The purpose of the oil filter is to remove foreign matter from the oil and other substances which might damage the engine.

 

Motor oil

Motor oil, or engine oil, is an oil а used for lubrication of various internal combustion engines. While the main function is to lubricate moving parts, motor oil also cleans, inhibits corrosion, improves sealing and cools the engine by carrying heat away from moving parts.

Motor oils are derived from petroleum-based [63] and non-petroleum synthesized chemical compounds. Motor oils are today mainly blended by using base oils composed of hydrocarbons [64], thus organic compounds consisting entirely of carbon and hydrogen.

Motor oil is a lubricant[65] used in internal combustion engines. These include motor or road vehicles such as cars and motorcycles, heavier vehicles such as buses and commercial vehicles, non-road vehicles such as go-karts[66], snowmobiles, boats (fixed engine installations and outboards), lawn mowers, large agricultural and construction equipment, locomotives and aircraft, and static engines such as electrical generators. In engines, there are parts which move against each other causing friction which wastes otherwise useful power by converting the energy to heat. Contact between moving surfaces also wears away those parts, which could lead to lower efficiency and degradation of the motor. This increases fuel consumption and decreases power output and can, in extreme cases, lead to engine failure.

Lubricating oil creates a separating film [67] between surfaces of adjacent moving parts to minimize direct contact between them, decreasing heat caused by friction and reducing wear, thus protecting the engine. In use, motor oil transfers heat through convection as it flows through the engine by means of air flow over the surface of the oil pan [68], an oil cooler and through the build up of oil gases evacuated by the Crankcase Ventilation system.

In petrol (gasoline) engines, the top piston ring can expose the motor oil to temperatures of 320°F (160 °C). In diesel engines the top ring can expose the oil to temperatures over 600°F (315 °C).

Coating metal parts with oil also keeps them from being exposed to oxygen, inhibiting oxidation at elevated operating temperatures preventing rust or corrosion. Corrosion inhibitors may also be added to the motor oil. Many motor oils also have detergents and dispersants added to help keep the engine clean and minimize oil sludge build-up.


Вариант №6

IGNITION SYSTEMS

There are two general types of ignition: the compression [69], and the spark [70] methods.

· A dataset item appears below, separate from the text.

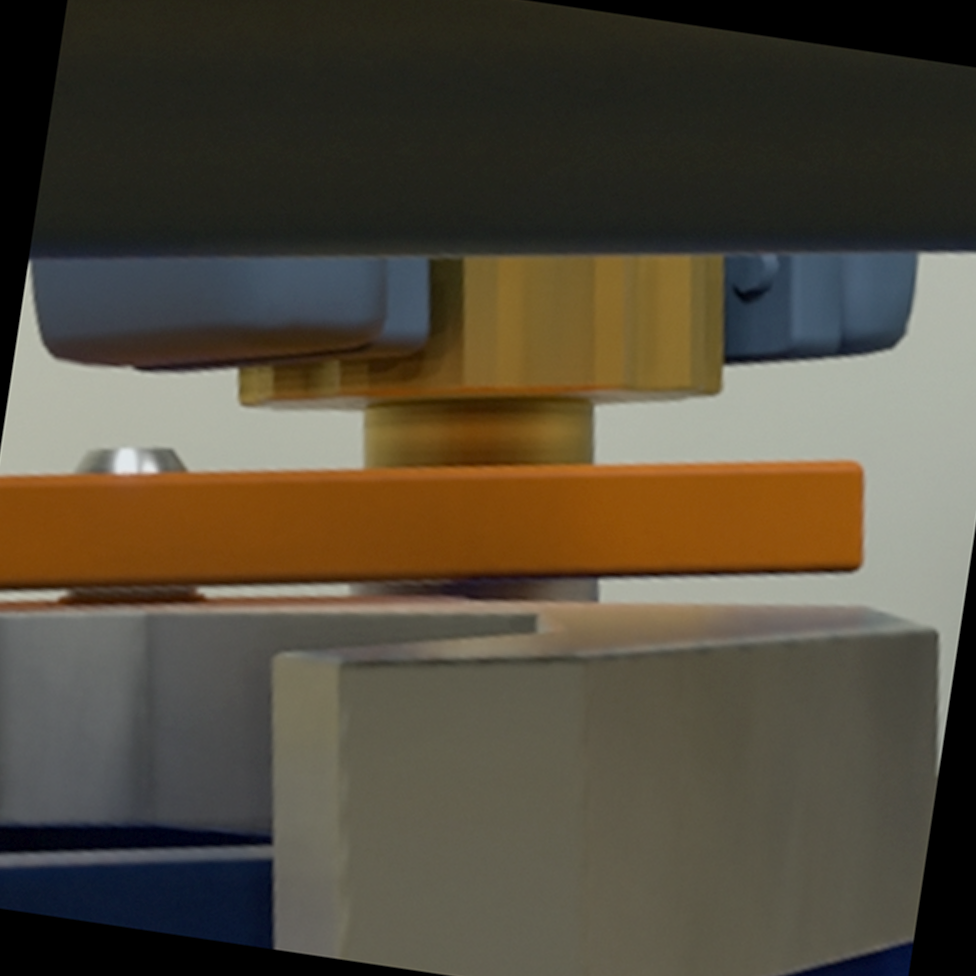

Compression ignition. The compression type utilizes the heat of compressed air to ignite the fuel as it is introduced to the combustion or precombustion chamber[71]. The temperature of this air may be as high as 1000 F and sometimes may be higher. If fuel was mixed with the air before compression, preignition would occur; that is, the mixture would ignite before the piston was in the most favorable position to receive the thrust of the expanding gases. This would not be desirable. Ignition is timed in the compression-ignition engine by timing the injection of the fuel. In an engine operating at a constant speed, the need for variance of the timing would not be present. The truck diesel engine, which must operate under a large range of speed conditions, must have a governor system which can control the injection[72] starting point and the injection period. In a cold engine, some trouble is usually experienced in bringing the compression temperature up to the ignition temperature of the fuel. To assist the process, glow plugs are sometimes used. These are operated electrically and are turned off when fuel ignition begins.

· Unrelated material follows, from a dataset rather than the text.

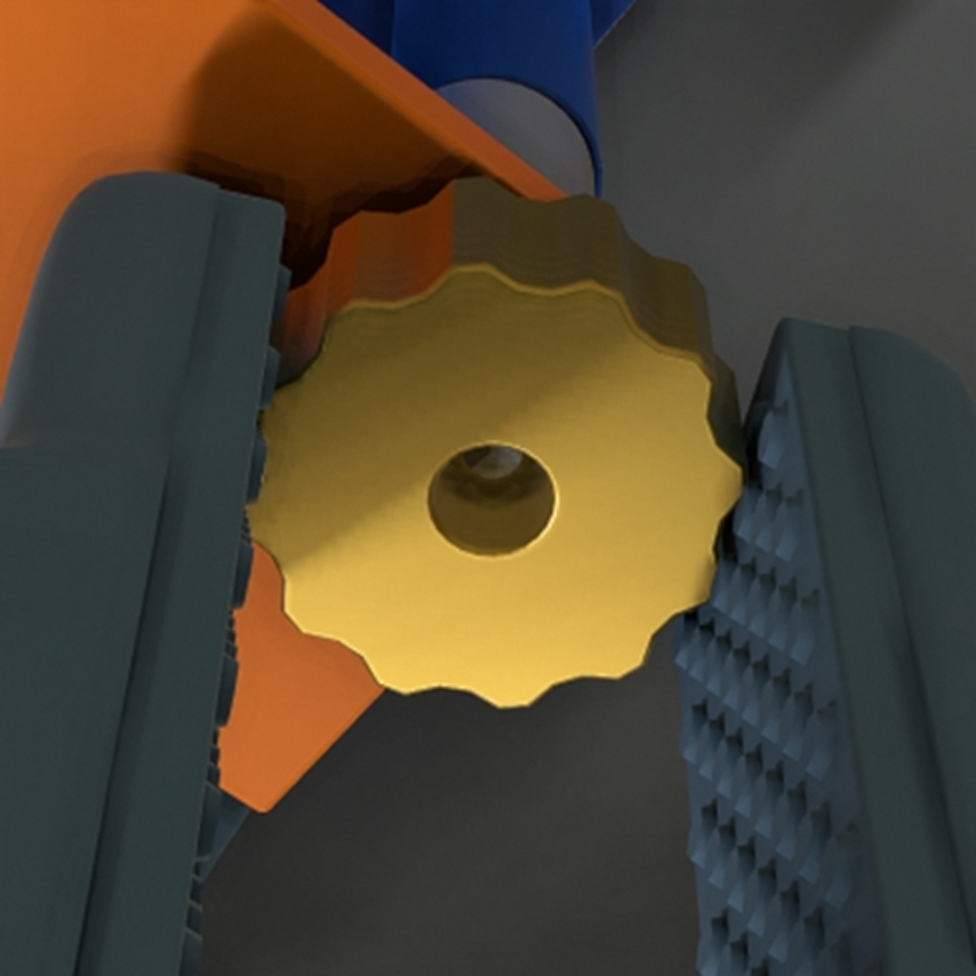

Most diesel (compression-ignition) engines utilize heavy-duty electrical starters, powered by 12 volts or more from storage batteries, or gasoline engines to turn the CI engine over fast enough to bring the temperature up to the ignition point. When the CI engine has reached temperatures that ignite the fuel, no further trouble is experienced with ignition. There are no wires[73], coils, and plugs to cause trouble. Some diesel engines under light load or at idle may cool sufficiently to produce poor ignition of the fuel. This condition is overcome as more fuel is burned under operating conditions.

The other ignition system, the spark type, is the one which is more complicated, and therefore it is the frequent cause of poor engine performance.

Spark Ignition. The purpose of the spark-ignition system is to deliver a perfectly timed surge of electricity across a spark-plug gap in each cylinder at the exact moment when explode the cylinder's charge of compressed gasoline and air with maximum power efficiency. The distinguishing feature of the SI (spark-ignition) engine is that there is a spark plug in the head. The plug projects into the combustion chamber. In most modern SI engines the gap of the plug remains fixed while the engine operates.

Considering the source of electric current, there are two of spark ignition. They are the battery-ignition and the magneto-ignition types. With the battery, current is produced by chemical reactions within the battery; with the magneto, currents are induced or created by rapidly moving coils or magnets.

Battery-ignition Types. There are two types of battery ignition according to the type of battery. At one time, dry-cell[74] batteries, such as are used in flashlights[75] today, were used to furnish the electric power. Four of these batteries fastened together in series would produce a force of 6 volts or more, until they began to deteriorate[76]. Once deterioration set in, the batteries had to be discarded. Storage batteries have almost entirely replaced the dry-cell batteries for ignition purposes. The storage battery can readily be charged while the engine is operating by means of an accessory called the generator.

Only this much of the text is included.